Gelobt seist Du, mein Herr, mit all Deinen Geschöpfen,
Schwester Sonne besonders, die den Tag macht und durch die Du uns erleuchtest.
Schön ist sie und strahlend mit großem Glanz, ein Bild von Dir, Du Höchster.
Gelobt seist Du, mein Herr durch Bruder Mond und die Sterne;
am Himmel hast Du sie gebildet, klar und kostbar und schön.
Gelobt seist Du, mein Herr, durch Bruder Wind, durch Luft und Wolken,
durch den heiteren Himmel und jegliches Wetter,
durch das Du Deinen Geschöpfen den Unterhalt gibst.
Gelobt seist Du, mein Herr, durch Schwester Wasser,
die sehr nützlich und demütig ist und kostbar und rein.

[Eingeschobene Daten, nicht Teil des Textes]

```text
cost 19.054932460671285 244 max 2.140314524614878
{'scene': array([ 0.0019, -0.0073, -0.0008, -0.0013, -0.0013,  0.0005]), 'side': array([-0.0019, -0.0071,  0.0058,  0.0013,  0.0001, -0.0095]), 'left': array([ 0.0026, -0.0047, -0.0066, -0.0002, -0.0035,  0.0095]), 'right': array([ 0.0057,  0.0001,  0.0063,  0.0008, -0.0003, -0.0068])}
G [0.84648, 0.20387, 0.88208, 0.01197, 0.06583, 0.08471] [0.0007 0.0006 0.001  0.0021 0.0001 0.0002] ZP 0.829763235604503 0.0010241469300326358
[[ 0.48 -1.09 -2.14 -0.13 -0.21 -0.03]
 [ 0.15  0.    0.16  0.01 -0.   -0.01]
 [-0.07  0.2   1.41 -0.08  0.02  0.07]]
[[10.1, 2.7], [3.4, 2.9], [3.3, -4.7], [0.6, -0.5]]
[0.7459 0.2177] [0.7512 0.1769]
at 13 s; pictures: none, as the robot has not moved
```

Gelobt seist Du, mein Herr, durch unseren Bruder, das Feuer, durch das Du uns
erleuchtest die Nacht.
Schön ist es und fröhlich und kraftvoll und stark.
Gelobt seist Du, mein Herr, durch unsere Schwester Mutter Erde,
die uns trägt und ernährt und vielfältige Früchte hervorbringt und bunte
Blumen und Kräuter.
Gelobt seist Du, mein Herr,
durch jene, die verzeihen um Deiner Liebe willen und Krankheit leiden und Not.
Selig, die ausharren in Frieden, denn von Dir, Du Höchster, werden sie einst
gekrönt.
Gelobt seist Du, mein Herr, für unseren Bruder, den leiblichen Tod, dem kein
lebender Mensch entrinnen kann.
Weh denen, die sterben in schwerer Sünde;
selig jene, die erfunden sind in Deinem heiligen Willen,
denn der zweite Tod wird ihnen nichts Böses antun.
Lobet und preist meinen Herrn und dankt und dient ihm mit großer Demut.